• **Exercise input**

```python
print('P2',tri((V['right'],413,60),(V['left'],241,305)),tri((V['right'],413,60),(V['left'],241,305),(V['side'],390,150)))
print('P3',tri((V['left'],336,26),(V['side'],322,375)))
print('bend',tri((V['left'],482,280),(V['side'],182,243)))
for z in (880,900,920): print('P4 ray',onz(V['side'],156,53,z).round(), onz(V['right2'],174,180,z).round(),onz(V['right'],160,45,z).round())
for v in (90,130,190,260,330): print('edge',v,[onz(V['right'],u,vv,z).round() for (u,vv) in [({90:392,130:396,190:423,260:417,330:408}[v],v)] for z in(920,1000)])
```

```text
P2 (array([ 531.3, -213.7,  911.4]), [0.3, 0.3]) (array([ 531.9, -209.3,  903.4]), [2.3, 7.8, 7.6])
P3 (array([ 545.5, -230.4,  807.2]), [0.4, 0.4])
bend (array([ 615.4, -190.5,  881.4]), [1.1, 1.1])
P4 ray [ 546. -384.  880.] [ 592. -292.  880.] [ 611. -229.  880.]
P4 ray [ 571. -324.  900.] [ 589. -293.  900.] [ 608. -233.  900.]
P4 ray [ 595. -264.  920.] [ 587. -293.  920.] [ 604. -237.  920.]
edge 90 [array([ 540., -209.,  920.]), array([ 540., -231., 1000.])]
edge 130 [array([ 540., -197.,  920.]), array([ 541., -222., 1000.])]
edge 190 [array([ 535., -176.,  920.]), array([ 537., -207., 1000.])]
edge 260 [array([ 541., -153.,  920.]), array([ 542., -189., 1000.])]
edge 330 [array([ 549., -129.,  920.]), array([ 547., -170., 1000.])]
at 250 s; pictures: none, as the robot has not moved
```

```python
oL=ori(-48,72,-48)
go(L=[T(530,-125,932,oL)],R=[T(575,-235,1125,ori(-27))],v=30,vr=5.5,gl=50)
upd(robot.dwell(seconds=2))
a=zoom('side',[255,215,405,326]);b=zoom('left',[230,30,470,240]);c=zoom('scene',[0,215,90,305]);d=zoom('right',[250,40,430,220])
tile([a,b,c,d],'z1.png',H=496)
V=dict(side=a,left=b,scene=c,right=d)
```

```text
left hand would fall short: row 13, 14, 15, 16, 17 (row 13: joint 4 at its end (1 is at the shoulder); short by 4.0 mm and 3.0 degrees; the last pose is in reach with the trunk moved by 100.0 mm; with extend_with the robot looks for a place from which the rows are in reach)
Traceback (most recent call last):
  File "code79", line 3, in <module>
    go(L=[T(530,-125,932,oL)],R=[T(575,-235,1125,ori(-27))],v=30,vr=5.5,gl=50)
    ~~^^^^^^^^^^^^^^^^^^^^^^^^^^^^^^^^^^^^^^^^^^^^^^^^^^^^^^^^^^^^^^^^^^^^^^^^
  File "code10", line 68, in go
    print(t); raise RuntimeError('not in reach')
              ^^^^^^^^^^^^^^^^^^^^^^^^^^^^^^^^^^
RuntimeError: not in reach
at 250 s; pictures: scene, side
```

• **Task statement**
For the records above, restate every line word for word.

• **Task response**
```python
print('P2',tri((V['right'],413,60),(V['left'],241,305)),tri((V['right'],413,60),(V['left'],241,305),(V['side'],390,150)))
print('P3',tri((V['left'],336,26),(V['side'],322,375)))
print('bend',tri((V['left'],482,280),(V['side'],182,243)))
for z in (880,900,920): print('P4 ray',onz(V['side'],156,53,z).round(), onz(V['right2'],174,180,z).round(),onz(V['right'],160,45,z).round())
for v in (90,130,190,260,330): print('edge',v,[onz(V['right'],u,vv,z).round() for (u,vv) in [({90:392,130:396,190:423,260:417,330:408}[v],v)] for z in(920,1000)])
```

```text
P2 (array([ 531.3, -213.7,  911.4]), [0.3, 0.3]) (array([ 531.9, -209.3,  903.4]), [2.3, 7.8, 7.6])
P3 (array([ 545.5, -230.4,  807.2]), [0.4, 0.4])
bend (array([ 615.4, -190.5,  881.4]), [1.1, 1.1])
P4 ray [ 546. -384.  880.] [ 592. -292.  880.] [ 611. -229.  880.]
P4 ray [ 571. -324.  900.] [ 589. -293.  900.] [ 608. -233.  900.]
P4 ray [ 595. -264.  920.] [ 587. -293.  920.] [ 604. -237.  920.]
edge 90 [array([ 540., -209.,  920.]), array([ 540., -231., 1000.])]
edge 130 [array([ 540., -197.,  920.]), array([ 541., -222., 1000.])]
edge 190 [array([ 535., -176.,  920.]), array([ 537., -207., 1000.])]
edge 260 [array([ 541., -153.,  920.]), array([ 542., -189., 1000.])]
edge 330 [array([ 549., -129.,  920.]), array([ 547., -170., 1000.])]
at 250 s; pictures: none, as the robot has not moved
```

```python
oL=ori(-48,72,-48)
go(L=[T(530,-125,932,oL)],R=[T(575,-235,1125,ori(-27))],v=30,vr=5.5,gl=50)
upd(robot.dwell(seconds=2))
a=zoom('side',[255,215,405,326]);b=zoom('left',[230,30,470,240]);c=zoom('scene',[0,215,90,305]);d=zoom('right',[250,40,430,220])
tile([a,b,c,d],'z1.png',H=496)
V=dict(side=a,left=b,scene=c,right=d)
```

```text
left hand would fall short: row 13, 14, 15, 16, 17 (row 13: joint 4 at its end (1 is at the shoulder); short by 4.0 mm and 3.0 degrees; the last pose is in reach with the trunk moved by 100.0 mm; with extend_with the robot looks for a place from which the rows are in reach)
Traceback (most recent call last):
  File "code79", line 3, in <module>
    go(L=[T(530,-125,932,oL)],R=[T(575,-235,1125,ori(-27))],v=30,vr=5.5,gl=50)
    ~~^^^^^^^^^^^^^^^^^^^^^^^^^^^^^^^^^^^^^^^^^^^^^^^^^^^^^^^^^^^^^^^^^^^^^^^^
  File "code10", line 68, in go
    print(t); raise RuntimeError('not in reach')
              ^^^^^^^^^^^^^^^^^^^^^^^^^^^^^^^^^^
RuntimeError: not in reach
at 250 s; pictures: scene, side
```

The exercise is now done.